There is no need to prove that $f+g$ has a pole in $E$ since $f+g$ is defined on $K$.

$\partial G\subset \partial V$:

Lemma 1. Suppose $X$ is a topological space and $A$ is a component of $X$, then $A$ is closed in $X$.

Lemma 2. Suppose $X$ is an open subset of $\mathbb{C}$ and $A$ is a component of $X$, then $A$ open.

Back to your question, $G$ is open by lemma 2. Let $E=V\backslash G$, then $E$ is open in $V$ by lemma 1 and thus $E$ is open in $\mathbb{C}$.

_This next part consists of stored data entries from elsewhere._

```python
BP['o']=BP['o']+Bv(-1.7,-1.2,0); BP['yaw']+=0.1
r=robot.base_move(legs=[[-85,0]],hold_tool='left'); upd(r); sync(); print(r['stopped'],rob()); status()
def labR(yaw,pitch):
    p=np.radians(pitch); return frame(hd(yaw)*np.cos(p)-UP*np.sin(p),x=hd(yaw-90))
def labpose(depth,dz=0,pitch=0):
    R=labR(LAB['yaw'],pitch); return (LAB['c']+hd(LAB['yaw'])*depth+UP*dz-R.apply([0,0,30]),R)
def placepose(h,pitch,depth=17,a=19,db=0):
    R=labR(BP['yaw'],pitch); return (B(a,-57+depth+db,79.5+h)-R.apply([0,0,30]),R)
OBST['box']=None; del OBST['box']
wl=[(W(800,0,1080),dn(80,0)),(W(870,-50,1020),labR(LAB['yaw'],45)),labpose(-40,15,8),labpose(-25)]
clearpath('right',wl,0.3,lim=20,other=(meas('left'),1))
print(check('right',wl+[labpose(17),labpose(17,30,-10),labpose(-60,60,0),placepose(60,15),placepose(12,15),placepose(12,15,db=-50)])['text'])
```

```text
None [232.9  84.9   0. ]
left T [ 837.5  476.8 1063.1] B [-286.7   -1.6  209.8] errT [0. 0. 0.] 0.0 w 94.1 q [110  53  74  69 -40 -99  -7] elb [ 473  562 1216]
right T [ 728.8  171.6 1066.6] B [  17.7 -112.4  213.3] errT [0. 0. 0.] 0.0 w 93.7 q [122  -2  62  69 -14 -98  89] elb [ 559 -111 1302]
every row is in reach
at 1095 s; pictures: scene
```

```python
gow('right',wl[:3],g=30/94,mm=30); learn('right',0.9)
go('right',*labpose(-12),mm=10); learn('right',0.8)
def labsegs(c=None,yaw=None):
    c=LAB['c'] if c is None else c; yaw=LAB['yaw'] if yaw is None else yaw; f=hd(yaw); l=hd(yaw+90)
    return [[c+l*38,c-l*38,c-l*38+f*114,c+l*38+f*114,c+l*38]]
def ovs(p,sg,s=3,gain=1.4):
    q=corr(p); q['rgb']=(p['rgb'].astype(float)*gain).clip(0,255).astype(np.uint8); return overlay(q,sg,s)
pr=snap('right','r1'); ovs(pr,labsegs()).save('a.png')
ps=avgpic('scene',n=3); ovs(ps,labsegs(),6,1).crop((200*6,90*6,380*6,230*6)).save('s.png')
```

\begin{align*} \partial V & =\overline{V^c}\cap \overline{V}\\ & =\overline{(G\cup E)^c}\cap \overline{G\cup E}\\ & =(G^c\cap E^c)\cap (\overline{G}\cup\overline{E})\\ & =(G^c\cap E^c\cap \overline{G} )\cup (G^c\cap E^c\cap \overline{E})\\ & =(G^c\cap \overline{G})\cup (E^c\cap \overline{E})\\ & =\partial G\cup \partial E. \end{align*} The penultimate equation is because $\overline{G}\subset E^c$ and $\overline{E}\subset G^c$.

So the following conclusion is obatained:

Conclusion. Suppose $X$ is an open subset of $\mathbb{C}$ and $A$ is a component of $X$, then $\partial X=\partial A\cup\partial (X\backslash A)$.